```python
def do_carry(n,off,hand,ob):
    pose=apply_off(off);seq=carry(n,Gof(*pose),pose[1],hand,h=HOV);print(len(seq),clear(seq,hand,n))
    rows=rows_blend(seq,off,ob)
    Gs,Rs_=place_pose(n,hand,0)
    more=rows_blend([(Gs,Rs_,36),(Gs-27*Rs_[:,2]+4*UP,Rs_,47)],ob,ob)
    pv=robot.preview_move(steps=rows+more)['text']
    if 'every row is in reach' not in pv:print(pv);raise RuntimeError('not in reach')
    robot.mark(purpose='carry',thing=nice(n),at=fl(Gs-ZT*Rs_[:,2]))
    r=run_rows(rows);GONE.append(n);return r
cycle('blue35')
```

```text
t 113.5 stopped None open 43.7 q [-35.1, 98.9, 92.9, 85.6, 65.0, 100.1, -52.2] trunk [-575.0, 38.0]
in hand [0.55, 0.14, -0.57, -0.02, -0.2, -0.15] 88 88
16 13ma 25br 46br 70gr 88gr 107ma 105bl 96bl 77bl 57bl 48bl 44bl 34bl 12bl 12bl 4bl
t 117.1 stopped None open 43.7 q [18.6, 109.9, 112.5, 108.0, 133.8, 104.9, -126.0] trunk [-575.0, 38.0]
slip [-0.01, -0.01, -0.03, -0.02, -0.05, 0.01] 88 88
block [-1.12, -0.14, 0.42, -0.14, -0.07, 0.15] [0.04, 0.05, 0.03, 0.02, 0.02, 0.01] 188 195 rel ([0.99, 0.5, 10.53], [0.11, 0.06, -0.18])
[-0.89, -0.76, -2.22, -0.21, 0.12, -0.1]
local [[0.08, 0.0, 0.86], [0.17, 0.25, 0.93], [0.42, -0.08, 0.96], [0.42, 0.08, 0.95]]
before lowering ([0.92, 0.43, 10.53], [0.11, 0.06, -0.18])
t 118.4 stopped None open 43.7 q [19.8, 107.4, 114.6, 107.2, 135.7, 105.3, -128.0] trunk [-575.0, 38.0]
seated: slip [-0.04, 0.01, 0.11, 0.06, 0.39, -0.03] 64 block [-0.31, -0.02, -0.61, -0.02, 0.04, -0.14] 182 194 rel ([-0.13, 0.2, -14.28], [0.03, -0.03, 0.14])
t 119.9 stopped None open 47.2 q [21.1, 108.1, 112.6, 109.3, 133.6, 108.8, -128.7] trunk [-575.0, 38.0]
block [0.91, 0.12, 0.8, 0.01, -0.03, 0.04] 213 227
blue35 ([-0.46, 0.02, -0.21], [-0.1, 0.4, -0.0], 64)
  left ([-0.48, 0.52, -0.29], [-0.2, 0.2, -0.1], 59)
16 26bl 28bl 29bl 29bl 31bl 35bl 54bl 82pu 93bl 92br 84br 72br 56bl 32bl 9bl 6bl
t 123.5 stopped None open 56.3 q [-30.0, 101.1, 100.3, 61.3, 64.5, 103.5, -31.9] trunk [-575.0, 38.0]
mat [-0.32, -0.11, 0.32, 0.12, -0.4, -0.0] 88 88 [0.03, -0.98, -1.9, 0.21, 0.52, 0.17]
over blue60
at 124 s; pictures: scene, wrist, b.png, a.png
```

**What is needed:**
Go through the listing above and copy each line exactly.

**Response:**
```python
def do_carry(n,off,hand,ob):
    pose=apply_off(off);seq=carry(n,Gof(*pose),pose[1],hand,h=HOV);print(len(seq),clear(seq,hand,n))
    rows=rows_blend(seq,off,ob)
    Gs,Rs_=place_pose(n,hand,0)
    more=rows_blend([(Gs,Rs_,36),(Gs-27*Rs_[:,2]+4*UP,Rs_,47)],ob,ob)
    pv=robot.preview_move(steps=rows+more)['text']
    if 'every row is in reach' not in pv:print(pv);raise RuntimeError('not in reach')
    robot.mark(purpose='carry',thing=nice(n),at=fl(Gs-ZT*Rs_[:,2]))
    r=run_rows(rows);GONE.append(n);return r
cycle('blue35')
```

```text
t 113.5 stopped None open 43.7 q [-35.1, 98.9, 92.9, 85.6, 65.0, 100.1, -52.2] trunk [-575.0, 38.0]
in hand [0.55, 0.14, -0.57, -0.02, -0.2, -0.15] 88 88
16 13ma 25br 46br 70gr 88gr 107ma 105bl 96bl 77bl 57bl 48bl 44bl 34bl 12bl 12bl 4bl
t 117.1 stopped None open 43.7 q [18.6, 109.9, 112.5, 108.0, 133.8, 104.9, -126.0] trunk [-575.0, 38.0]
slip [-0.01, -0.01, -0.03, -0.02, -0.05, 0.01] 88 88
block [-1.12, -0.14, 0.42, -0.14, -0.07, 0.15] [0.04, 0.05, 0.03, 0.02, 0.02, 0.01] 188 195 rel ([0.99, 0.5, 10.53], [0.11, 0.06, -0.18])
[-0.89, -0.76, -2.22, -0.21, 0.12, -0.1]
local [[0.08, 0.0, 0.86], [0.17, 0.25, 0.93], [0.42, -0.08, 0.96], [0.42, 0.08, 0.95]]
before lowering ([0.92, 0.43, 10.53], [0.11, 0.06, -0.18])
t 118.4 stopped None open 43.7 q [19.8, 107.4, 114.6, 107.2, 135.7, 105.3, -128.0] trunk [-575.0, 38.0]
seated: slip [-0.04, 0.01, 0.11, 0.06, 0.39, -0.03] 64 block [-0.31, -0.02, -0.61, -0.02, 0.04, -0.14] 182 194 rel ([-0.13, 0.2, -14.28], [0.03, -0.03, 0.14])
t 119.9 stopped None open 47.2 q [21.1, 108.1, 112.6, 109.3, 133.6, 108.8, -128.7] trunk [-575.0, 38.0]
block [0.91, 0.12, 0.8, 0.01, -0.03, 0.04] 213 227
blue35 ([-0.46, 0.02, -0.21], [-0.1, 0.4, -0.0], 64)
  left ([-0.48, 0.52, -0.29], [-0.2, 0.2, -0.1], 59)
16 26bl 28bl 29bl 29bl 31bl 35bl 54bl 82pu 93bl 92br 84br 72br 56bl 32bl 9bl 6bl
t 123.5 stopped None open 56.3 q [-30.0, 101.1, 100.3, 61.3, 64.5, 103.5, -31.9] trunk [-575.0, 38.0]
mat [-0.32, -0.11, 0.32, 0.12, -0.4, -0.0] 88 88 [0.03, -0.98, -1.9, 0.21, 0.52, 0.17]
over blue60
at 124 s; pictures: scene, wrist, b.png, a.png
```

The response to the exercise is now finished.